Acho que nada. Tenho as mesmas vontades, os mesmos medos, os mesmos sonhos que tinha quando criança. A Deborah como “pessoa” amadureceu, mas a Deborah “atriz” continua igual, com os mesmos desejos.
Você está no ar hoje como Natalie Lamour, em que vive uma ex-participante de um reality show que faz de tudo para se manter sob os holofotes da fama, e é fã declarada de BBB, já até esteve confinada na casa por um dia. Por que este interesse em reality show?
É uma forma de eu observar diversos tipos de pessoas. Quando me tornei uma pessoa conhecida, observar ficou cada vez mais difícil, passei a ser “a observada” e não “a observadora”. E observar é uma das maiores matérias-primas do ator.
Como é a preparação para interpretar um papel e até que ponto você acha que consegue separá-lo de sua personalidade (e, consequentemente, de suas opiniões e julgamentos etc)?
O processo é particular para cada um, a minha regra é não misturar a ficção com o real. A Deborah não vai para o set com sua ética e pudores, e as personagens não vão para minha casa. Cada qual no seu devido lugar.
Você já encarnou mocinha, vilã, garota doce e ingênua, prostituta, maria-chuteira, freira, sex symbol e até “menino”. Ainda há algum personagem ou estereótipo que gostaria de interpretar? Se sim, por quê?
Vários. Tudo que ainda não fiz, tudo que seja diferente de mim. No dia que não tiver essa vontade acho que é hora de parar, mas isso está MUITO longe de acontecer.

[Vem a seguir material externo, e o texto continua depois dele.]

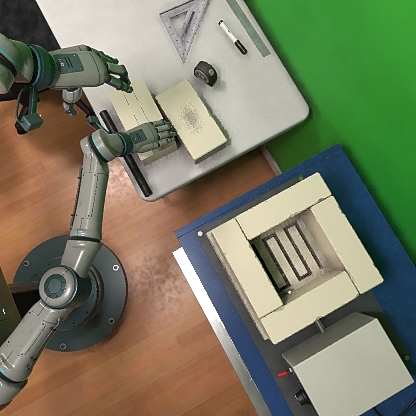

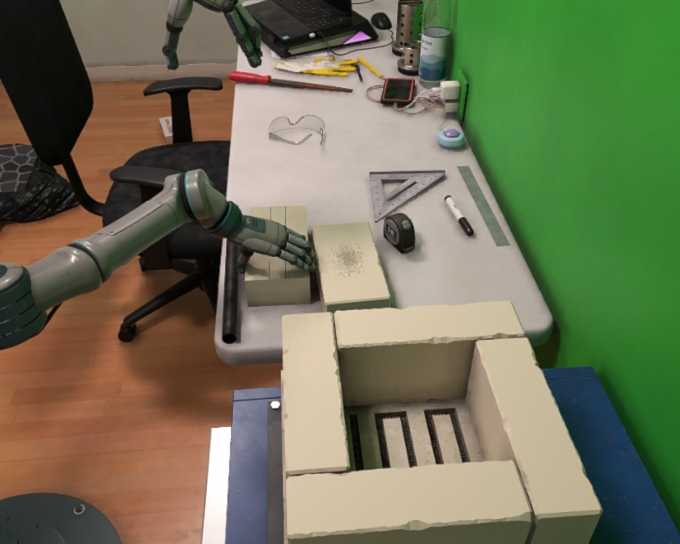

Qual a melhor parte de ser atriz?
O melhor é você fazer o que gosta e, definitivamente, é isso que eu amo fazer na vida!
Como você define o atual momento da sua carreira?

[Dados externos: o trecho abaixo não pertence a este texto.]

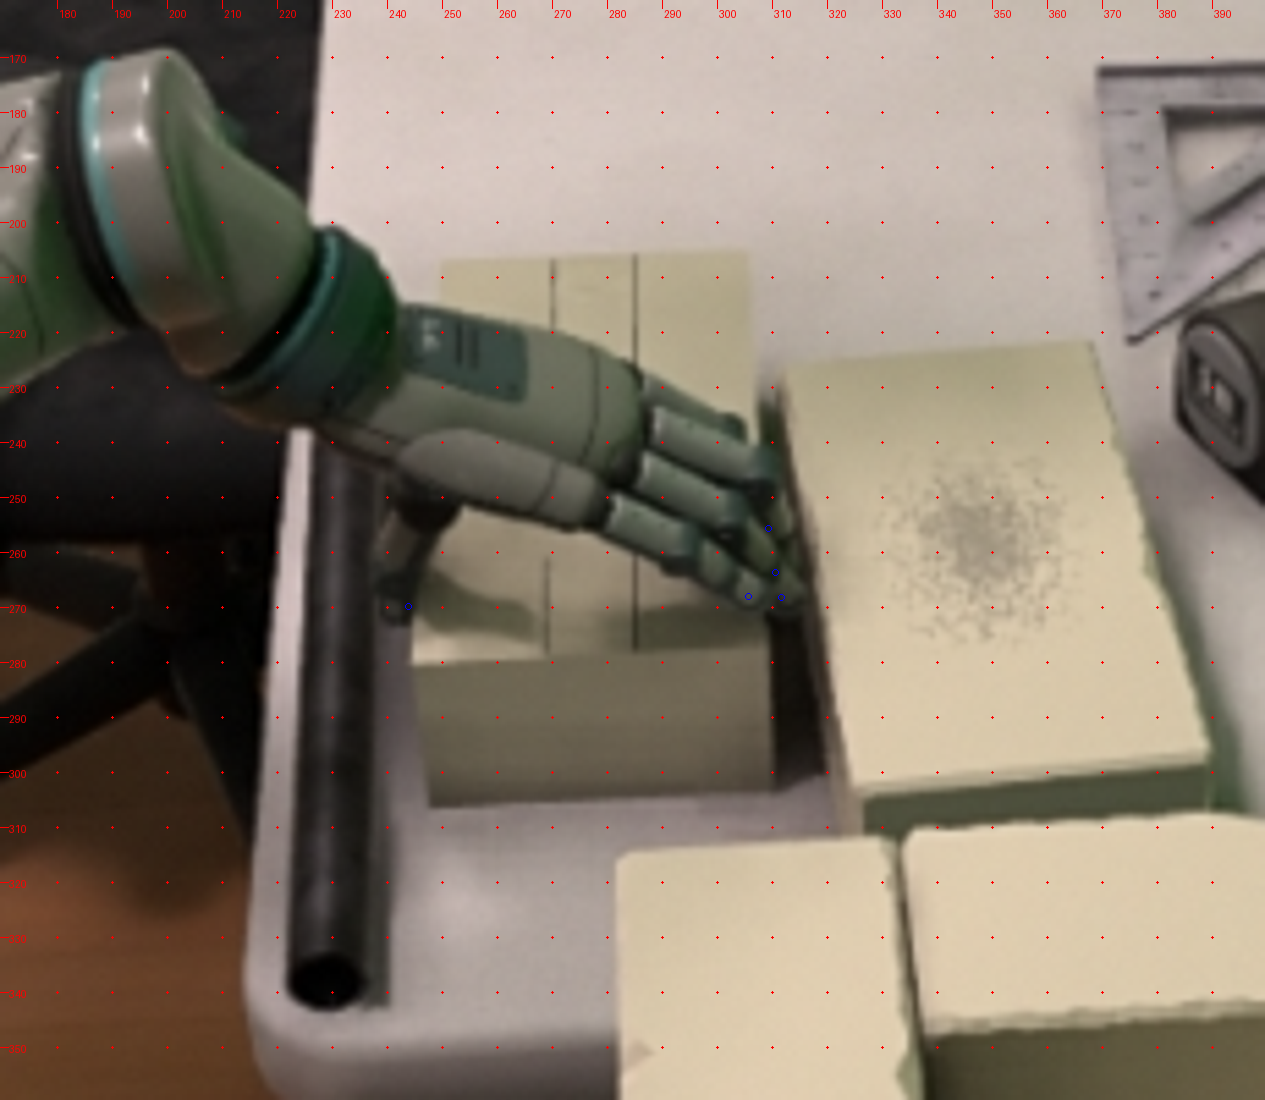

Acho que é uma fase de colher coisas que venho plantando nesses últimos anos.
Quais as expectativas para 2011 e os projetos futuros?

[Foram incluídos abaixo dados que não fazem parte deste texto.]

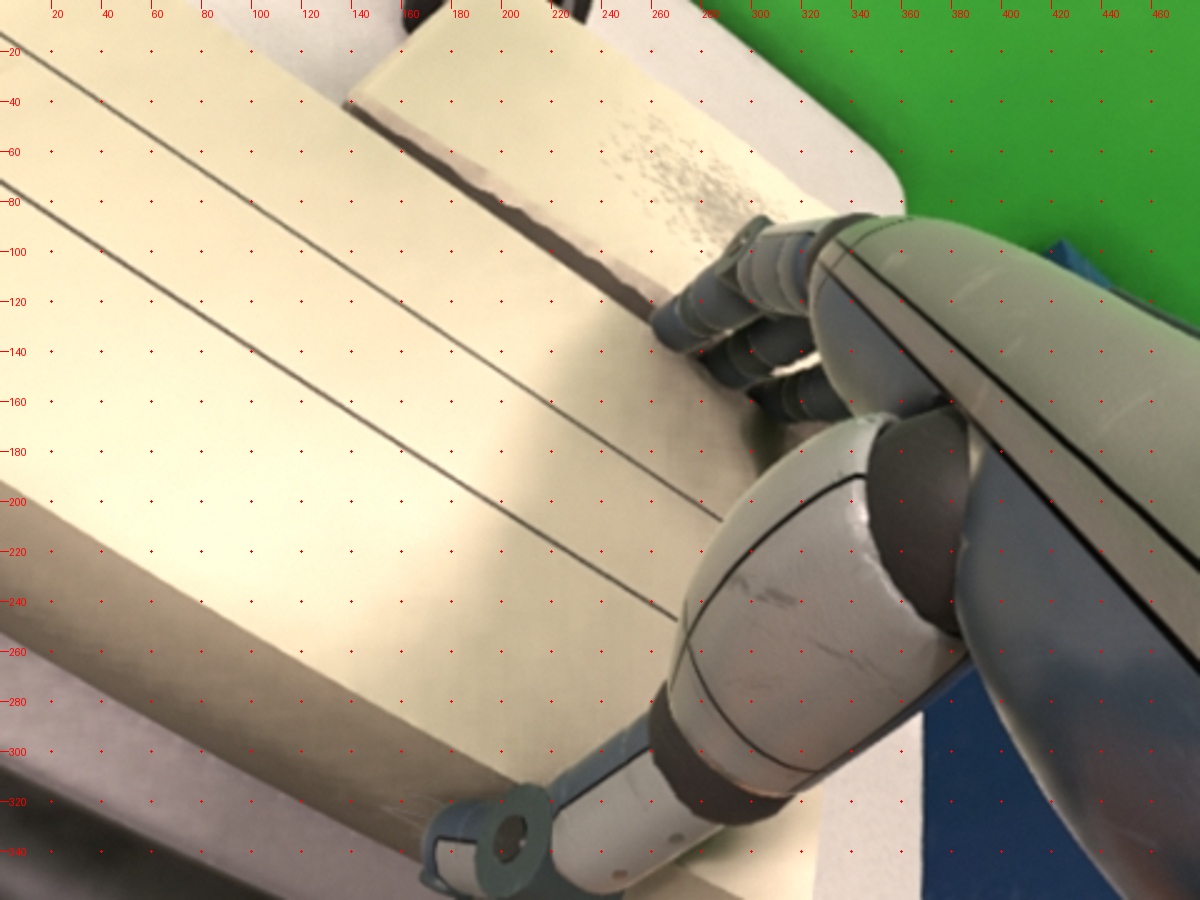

Por enquanto, quero me dedicar à novela e continuar procurando histórias que quero contar no cinema, personagens que sejam interessantes.
Como mantém a forma e a beleza?
Hoje estou mais regrada, pois faço uma personagem que exige um corpo diferente do meu, mas basicamente acho que a disciplina é o segredo. Comer bem, fazer exercícios com regularidade, e ser feliz acima de tudo.
Dentre as atrizes brasileiras, você é uma das que mais preservam a vida pessoal (apesar de ser uma das que mais instigam o público). Qual a importância de manter privada a sua intimidade?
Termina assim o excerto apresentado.